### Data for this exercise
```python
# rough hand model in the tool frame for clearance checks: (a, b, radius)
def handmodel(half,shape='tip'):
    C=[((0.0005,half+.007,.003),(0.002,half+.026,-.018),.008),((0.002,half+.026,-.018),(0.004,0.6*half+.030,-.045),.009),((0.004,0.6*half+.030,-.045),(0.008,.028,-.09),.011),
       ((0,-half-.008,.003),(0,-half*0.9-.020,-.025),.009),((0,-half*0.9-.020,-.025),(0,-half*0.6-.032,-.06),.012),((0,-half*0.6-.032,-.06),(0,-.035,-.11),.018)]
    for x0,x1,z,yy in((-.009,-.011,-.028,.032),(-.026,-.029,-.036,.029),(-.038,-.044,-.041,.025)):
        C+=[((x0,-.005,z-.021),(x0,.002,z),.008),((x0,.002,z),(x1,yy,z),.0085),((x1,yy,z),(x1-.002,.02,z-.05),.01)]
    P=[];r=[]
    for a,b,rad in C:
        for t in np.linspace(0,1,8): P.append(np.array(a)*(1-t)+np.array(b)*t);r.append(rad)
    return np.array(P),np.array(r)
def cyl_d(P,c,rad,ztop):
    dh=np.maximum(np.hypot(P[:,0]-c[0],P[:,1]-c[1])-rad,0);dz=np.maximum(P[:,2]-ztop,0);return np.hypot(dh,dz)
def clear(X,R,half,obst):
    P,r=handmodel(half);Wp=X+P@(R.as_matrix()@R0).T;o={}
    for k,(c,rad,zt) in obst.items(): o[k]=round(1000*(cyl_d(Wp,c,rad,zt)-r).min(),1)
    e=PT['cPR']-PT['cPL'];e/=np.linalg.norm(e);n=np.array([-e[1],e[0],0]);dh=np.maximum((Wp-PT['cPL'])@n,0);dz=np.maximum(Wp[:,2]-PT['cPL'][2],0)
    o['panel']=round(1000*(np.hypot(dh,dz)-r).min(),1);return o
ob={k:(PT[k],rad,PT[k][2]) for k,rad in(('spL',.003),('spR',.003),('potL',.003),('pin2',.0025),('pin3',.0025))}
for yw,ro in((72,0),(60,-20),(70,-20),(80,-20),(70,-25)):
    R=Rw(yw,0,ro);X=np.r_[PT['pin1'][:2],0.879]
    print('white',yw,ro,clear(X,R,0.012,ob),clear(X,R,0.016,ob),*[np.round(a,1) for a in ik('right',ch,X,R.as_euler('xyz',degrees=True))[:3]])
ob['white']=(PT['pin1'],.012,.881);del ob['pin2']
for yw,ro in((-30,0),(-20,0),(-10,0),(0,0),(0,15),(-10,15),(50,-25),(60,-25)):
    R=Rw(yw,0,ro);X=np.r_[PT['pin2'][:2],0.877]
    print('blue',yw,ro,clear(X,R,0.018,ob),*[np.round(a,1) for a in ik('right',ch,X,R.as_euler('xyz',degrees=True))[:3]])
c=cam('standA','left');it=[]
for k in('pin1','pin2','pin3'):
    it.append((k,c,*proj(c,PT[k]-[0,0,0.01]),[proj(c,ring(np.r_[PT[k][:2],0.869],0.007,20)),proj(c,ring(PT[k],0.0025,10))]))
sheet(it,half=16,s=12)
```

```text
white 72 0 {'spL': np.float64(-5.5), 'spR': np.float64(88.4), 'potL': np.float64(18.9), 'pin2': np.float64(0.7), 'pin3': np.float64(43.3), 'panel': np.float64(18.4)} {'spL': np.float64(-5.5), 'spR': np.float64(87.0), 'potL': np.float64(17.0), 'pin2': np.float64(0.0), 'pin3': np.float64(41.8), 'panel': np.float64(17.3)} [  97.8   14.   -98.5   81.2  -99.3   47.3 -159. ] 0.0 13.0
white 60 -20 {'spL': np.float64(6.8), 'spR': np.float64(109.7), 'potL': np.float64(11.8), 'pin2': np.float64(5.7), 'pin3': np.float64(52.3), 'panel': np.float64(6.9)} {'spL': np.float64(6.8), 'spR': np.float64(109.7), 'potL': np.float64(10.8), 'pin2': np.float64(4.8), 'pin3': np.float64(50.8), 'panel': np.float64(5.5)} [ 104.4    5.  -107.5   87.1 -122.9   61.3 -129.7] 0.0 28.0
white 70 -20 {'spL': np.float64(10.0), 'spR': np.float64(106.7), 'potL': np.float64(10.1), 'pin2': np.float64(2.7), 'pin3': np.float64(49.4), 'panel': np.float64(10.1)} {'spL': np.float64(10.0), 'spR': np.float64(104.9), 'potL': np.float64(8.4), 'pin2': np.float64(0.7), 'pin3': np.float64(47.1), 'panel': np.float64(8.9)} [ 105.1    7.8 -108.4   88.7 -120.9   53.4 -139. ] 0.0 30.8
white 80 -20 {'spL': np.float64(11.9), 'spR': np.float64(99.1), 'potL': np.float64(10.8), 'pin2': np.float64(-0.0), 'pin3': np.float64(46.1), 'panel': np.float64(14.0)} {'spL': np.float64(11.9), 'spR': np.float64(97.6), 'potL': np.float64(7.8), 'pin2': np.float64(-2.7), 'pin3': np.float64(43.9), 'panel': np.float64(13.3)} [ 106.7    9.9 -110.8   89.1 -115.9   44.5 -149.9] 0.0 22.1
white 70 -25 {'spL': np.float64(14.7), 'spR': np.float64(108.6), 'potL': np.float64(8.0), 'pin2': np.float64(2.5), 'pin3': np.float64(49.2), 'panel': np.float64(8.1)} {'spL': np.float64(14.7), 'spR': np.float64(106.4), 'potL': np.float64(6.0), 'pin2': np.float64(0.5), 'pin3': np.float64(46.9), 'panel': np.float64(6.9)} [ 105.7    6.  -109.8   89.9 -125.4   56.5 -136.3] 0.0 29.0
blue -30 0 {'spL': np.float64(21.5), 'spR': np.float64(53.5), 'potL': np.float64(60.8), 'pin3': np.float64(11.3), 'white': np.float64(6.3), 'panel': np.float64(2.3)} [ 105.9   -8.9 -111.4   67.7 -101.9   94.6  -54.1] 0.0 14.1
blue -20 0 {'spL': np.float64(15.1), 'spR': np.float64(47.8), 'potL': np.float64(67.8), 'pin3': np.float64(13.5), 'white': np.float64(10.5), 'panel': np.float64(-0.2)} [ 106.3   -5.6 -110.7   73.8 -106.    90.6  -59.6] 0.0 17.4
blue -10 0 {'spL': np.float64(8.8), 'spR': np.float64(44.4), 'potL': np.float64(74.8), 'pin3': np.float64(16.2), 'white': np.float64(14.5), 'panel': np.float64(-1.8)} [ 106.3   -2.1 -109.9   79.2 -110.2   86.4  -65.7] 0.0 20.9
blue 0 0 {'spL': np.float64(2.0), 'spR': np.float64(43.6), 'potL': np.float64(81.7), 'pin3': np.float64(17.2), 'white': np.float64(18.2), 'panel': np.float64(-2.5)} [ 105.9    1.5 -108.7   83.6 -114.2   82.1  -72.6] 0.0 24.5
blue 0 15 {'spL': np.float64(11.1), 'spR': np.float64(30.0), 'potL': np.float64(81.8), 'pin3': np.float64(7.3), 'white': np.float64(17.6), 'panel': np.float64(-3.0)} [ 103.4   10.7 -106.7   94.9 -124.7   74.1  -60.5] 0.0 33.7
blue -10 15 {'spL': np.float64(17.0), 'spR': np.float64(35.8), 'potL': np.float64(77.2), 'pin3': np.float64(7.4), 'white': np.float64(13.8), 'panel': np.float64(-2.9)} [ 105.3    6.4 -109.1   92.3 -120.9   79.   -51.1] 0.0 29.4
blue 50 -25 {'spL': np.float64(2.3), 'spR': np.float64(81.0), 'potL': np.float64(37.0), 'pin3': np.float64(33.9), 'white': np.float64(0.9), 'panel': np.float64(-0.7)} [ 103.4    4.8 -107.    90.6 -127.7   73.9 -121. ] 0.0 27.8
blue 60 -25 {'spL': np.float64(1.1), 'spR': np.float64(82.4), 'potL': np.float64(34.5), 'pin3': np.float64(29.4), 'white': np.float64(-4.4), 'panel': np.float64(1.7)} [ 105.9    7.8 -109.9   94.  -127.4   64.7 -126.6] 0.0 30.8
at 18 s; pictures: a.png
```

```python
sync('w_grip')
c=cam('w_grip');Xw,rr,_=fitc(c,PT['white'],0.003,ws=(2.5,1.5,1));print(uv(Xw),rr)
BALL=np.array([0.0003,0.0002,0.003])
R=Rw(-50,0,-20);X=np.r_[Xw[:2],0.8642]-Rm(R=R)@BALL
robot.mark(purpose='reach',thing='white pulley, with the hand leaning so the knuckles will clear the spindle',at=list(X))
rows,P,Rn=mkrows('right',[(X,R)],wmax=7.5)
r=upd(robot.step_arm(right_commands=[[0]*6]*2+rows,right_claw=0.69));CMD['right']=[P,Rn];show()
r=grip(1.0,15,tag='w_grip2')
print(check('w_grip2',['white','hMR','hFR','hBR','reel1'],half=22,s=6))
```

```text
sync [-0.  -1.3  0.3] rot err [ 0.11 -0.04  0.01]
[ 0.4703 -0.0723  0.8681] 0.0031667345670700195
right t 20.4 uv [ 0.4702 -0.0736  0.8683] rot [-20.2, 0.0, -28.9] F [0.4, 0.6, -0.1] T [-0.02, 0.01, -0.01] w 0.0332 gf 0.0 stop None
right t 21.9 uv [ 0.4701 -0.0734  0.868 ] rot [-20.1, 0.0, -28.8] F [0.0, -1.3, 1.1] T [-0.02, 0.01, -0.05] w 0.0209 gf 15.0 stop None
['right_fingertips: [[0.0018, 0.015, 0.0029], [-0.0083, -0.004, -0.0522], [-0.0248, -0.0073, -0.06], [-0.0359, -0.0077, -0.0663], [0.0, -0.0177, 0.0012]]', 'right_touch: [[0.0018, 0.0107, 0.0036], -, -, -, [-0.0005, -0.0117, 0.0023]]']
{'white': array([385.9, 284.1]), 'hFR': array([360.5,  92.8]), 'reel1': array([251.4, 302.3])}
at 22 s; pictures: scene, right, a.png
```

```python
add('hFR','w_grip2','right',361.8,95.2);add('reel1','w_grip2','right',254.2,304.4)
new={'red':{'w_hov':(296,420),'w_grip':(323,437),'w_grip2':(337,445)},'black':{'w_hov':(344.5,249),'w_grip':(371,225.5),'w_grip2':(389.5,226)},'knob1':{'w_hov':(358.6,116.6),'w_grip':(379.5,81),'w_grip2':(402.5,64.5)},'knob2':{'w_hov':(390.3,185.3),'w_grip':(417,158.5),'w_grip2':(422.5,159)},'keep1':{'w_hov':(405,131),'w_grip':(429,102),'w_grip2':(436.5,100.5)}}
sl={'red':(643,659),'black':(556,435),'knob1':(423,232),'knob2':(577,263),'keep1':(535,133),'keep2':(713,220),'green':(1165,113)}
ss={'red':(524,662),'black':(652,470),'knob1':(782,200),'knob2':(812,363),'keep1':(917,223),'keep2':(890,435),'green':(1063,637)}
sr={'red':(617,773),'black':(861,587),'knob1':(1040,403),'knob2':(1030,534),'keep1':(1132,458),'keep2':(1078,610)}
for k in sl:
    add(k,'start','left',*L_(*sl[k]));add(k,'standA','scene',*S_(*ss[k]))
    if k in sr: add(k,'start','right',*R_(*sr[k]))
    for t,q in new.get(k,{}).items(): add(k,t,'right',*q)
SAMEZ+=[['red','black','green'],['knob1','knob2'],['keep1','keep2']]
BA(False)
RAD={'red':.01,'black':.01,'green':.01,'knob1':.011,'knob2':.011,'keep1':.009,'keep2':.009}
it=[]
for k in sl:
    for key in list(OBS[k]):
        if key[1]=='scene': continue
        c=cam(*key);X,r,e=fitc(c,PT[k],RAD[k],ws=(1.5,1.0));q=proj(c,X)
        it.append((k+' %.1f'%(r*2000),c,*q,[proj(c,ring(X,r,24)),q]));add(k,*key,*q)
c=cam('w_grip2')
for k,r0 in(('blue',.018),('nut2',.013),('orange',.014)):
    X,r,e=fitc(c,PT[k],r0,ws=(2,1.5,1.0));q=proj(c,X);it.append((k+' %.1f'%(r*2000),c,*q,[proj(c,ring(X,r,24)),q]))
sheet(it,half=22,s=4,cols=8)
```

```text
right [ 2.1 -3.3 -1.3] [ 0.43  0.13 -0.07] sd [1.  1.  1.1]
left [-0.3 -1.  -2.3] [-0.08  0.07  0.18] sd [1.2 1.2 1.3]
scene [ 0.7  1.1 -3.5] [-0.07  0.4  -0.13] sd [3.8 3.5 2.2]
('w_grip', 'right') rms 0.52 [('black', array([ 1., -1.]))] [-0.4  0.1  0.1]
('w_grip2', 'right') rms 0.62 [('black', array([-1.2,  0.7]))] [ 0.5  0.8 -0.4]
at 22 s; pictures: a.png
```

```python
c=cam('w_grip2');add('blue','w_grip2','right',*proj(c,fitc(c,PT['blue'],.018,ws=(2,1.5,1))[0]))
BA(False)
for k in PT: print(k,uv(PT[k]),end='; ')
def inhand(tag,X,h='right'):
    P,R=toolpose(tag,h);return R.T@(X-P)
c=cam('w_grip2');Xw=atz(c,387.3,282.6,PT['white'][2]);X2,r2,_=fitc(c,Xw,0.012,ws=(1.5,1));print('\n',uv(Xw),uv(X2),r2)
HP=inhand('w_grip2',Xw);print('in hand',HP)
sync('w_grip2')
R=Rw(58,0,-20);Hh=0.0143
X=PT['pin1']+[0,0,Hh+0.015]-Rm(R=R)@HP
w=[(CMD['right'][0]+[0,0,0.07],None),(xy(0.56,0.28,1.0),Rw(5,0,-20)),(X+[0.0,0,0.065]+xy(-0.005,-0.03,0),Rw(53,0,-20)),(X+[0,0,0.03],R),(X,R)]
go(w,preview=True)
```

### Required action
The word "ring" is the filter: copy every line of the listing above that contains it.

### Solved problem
    it.append((k,c,*proj(c,PT[k]-[0,0,0.01]),[proj(c,ring(np.r_[PT[k][:2],0.869],0.007,20)),proj(c,ring(PT[k],0.0025,10))]))
        it.append((k+' %.1f'%(r*2000),c,*q,[proj(c,ring(X,r,24)),q]));add(k,*key,*q)
    X,r,e=fitc(c,PT[k],r0,ws=(2,1.5,1.0));q=proj(c,X);it.append((k+' %.1f'%(r*2000),c,*q,[proj(c,ring(X,r,24)),q]))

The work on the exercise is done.